For Gaussian distributions an \(1 \sigma\) interval defined by \(\sqrt{V}\) will contain 68% of the distribution. For other distributions this fraction may be different, nevertheless the variance is a well-defined distribution for almost any distribution [3]. In practice most distributions that do not suffer from very low statistics are approximately Gaussian due to the Central Limit Theorem CLT) which states that the sum of \(N\) independent measurement \(x_i\), each taken from a distribution of mean \(m_i\) and a variance \(V_i\) has an expectation value \(\left< x \right> = \sum_i \mu_i\), a variance \(V_x = \sum_i V_i\) and becomes Gaussian in the limit of large \(N\). Figure ref clt demonstrates this property of the CLT for a sum of 2,3,12 measurements \(x_i\) , each drawn from a very non-Gaussian flat distribution, where the \(N=12\) case already results in a very Gaussian distribution. The variance \(V_p\) of a parameter estimate \(\hat{p}\) can be obtained with the Maximum Likelihood Variance estimator

\[\hat{V}_p = \left( \frac{d^2 \log L}{d p^2} \right)^{-1}\]

The ML variance estimator is only efficient, i.e it will not estimate variance larger than the true variance, when the ML estimator of \(p\) is unbiased, which is usually the case at moderate to high statistics.

Confidence intervals

Another approach to defining intervals on parameters is the frequentist confidence intervals. The advantage of such fundamental methods is that they make no assumptions on the distribution (and are therefore useable in very low statistics cases) and return calibrated probabilistic statements, i.e. a 68% confidence interval definition does not rely on the fact that the underlying distribution is Gaussian.

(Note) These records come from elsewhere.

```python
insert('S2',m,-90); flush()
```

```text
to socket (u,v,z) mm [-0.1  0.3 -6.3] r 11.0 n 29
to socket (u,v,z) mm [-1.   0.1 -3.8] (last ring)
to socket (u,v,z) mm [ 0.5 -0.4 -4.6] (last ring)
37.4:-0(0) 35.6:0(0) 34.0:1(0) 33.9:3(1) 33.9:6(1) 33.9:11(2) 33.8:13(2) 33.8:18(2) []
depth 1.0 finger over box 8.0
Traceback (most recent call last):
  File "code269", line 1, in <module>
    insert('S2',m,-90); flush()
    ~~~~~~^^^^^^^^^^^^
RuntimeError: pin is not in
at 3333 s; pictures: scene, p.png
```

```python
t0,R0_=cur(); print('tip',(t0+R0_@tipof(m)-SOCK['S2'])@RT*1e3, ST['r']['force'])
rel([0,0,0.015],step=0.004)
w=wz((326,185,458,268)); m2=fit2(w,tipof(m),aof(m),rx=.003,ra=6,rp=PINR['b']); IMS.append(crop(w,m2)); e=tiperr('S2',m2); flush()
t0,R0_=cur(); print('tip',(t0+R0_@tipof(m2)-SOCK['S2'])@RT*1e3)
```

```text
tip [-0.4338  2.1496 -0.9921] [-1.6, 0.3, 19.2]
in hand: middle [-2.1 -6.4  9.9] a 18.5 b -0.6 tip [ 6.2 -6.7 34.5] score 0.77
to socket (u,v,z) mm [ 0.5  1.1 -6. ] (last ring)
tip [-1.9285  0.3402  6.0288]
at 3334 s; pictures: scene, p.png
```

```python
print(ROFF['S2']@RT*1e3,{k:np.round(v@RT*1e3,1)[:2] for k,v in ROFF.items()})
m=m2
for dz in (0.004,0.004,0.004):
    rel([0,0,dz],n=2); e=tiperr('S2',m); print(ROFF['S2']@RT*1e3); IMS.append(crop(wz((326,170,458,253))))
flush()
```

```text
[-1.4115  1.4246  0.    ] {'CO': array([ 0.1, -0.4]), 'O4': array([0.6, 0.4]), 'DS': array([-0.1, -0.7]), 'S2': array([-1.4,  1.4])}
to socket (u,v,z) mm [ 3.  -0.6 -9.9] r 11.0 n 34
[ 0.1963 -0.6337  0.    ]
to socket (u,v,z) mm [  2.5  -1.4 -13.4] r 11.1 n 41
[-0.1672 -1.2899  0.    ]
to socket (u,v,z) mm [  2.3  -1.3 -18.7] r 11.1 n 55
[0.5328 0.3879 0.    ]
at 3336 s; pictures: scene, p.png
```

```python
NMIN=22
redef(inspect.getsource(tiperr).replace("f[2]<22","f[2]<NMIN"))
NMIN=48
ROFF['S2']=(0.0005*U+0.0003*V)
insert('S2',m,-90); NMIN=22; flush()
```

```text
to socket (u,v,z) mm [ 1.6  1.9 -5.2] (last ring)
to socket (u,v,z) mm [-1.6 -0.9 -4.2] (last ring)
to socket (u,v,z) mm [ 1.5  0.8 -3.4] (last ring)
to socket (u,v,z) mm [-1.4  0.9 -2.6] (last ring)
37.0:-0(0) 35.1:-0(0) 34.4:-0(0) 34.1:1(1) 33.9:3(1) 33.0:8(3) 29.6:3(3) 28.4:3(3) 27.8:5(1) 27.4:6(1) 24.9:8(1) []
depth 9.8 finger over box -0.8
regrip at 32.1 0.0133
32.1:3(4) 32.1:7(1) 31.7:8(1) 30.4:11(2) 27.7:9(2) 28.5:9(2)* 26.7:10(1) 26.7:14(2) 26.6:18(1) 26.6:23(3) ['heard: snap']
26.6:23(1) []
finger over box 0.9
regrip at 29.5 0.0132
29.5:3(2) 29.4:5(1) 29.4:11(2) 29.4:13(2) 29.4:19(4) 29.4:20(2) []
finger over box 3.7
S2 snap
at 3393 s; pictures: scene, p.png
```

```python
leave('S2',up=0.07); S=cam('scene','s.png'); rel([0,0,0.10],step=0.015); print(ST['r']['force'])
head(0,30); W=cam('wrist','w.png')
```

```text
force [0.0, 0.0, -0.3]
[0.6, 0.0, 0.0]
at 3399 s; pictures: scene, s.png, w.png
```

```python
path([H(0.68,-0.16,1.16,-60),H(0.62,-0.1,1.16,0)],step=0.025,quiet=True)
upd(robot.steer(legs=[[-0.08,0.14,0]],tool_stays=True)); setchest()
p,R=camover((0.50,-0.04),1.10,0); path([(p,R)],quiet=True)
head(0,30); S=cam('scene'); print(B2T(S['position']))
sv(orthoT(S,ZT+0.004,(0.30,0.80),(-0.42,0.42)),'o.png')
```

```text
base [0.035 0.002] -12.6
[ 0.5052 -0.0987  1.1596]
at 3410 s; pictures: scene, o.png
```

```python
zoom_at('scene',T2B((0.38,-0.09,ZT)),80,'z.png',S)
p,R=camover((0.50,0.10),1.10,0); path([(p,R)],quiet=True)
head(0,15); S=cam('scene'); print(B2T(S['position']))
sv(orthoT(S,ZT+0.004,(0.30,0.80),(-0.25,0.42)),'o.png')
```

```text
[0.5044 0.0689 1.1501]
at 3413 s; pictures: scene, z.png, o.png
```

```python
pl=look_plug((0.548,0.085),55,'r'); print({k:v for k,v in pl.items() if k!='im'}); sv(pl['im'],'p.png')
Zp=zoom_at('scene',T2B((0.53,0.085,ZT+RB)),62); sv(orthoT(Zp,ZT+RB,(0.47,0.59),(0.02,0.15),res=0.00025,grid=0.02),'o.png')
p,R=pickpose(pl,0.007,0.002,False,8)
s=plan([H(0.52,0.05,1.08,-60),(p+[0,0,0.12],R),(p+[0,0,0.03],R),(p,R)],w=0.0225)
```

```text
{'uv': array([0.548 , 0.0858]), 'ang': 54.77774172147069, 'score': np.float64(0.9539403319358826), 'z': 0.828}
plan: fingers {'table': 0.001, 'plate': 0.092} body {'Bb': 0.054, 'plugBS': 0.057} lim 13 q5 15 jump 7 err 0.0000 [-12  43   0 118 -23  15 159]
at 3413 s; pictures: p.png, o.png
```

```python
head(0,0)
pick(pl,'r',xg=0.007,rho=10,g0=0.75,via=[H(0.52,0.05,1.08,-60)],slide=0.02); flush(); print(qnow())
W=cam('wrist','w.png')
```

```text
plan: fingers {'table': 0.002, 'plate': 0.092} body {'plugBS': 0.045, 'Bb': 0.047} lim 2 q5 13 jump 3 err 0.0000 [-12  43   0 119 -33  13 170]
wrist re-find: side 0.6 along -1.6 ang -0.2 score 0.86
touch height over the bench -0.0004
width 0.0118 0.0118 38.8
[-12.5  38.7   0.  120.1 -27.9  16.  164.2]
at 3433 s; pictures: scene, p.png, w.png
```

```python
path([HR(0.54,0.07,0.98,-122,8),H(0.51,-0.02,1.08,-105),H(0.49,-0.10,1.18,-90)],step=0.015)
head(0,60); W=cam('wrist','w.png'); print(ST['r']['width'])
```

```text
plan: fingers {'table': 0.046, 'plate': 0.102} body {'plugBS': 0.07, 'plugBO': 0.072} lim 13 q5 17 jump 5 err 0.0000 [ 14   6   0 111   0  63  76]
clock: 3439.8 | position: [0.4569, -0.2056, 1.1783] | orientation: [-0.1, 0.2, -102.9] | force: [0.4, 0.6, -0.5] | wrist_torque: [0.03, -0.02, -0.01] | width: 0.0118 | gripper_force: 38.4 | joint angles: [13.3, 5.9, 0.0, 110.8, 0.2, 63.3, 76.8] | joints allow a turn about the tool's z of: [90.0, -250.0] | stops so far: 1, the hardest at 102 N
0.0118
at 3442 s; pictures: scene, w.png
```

The classical, or frequentist confidence intervals arrives at this calibrated and distribution-independent statement as follows. Given a probability model \(f(x|\mu)\) with a single parameter \(\mu\), the expected distribution of the observable \(x\) is mapped out for all values of \(\mu\) (see Fig ref nmconstr a). Next, an acceptance interval is defined for the distribution of \(x\). A simple and common way to define an acceptance interval is to take a 68% central interval, i.e. defined the interval such that 16% of the distribution sits on both the left and right side of the defined interval (Fig ref nmconstr b). Then these accepted regions in \(f(x|\mu)\) are connected for all values \(\mu\) ((Fig ref nmconstr c). This region in \(f(x|\mu)\)-vs-mu space is called the confidence belt. To defined a confidence interval on \(\mu\), a line at the observed value \(x_{obs}\) is intersected with the confidence belt to obtain the interval \([\theta_{-},\theta_{+}]\). The result of this procedure, called the Neyman Construction, is that the true value of \(\theta\), guaranteed to be contained in 68% of repeated measurements of this type, without assumptions on the distribution \(f(x|\mu)\). Confidence intervals can also take different shapes. For example, when instead of a 68% central interval, a 95% lower interval is chosen as acceptance region in \(f(x|\mu)\), the resulting confidence interval on \(\theta\) will be a 95% upper limit. Confidence intervals thus provide great flexibility in the form in which results can be formulated, dependening on the ordering rule, the procedure that is chosen to define an acceptance interval on \(f(x|\mu)\).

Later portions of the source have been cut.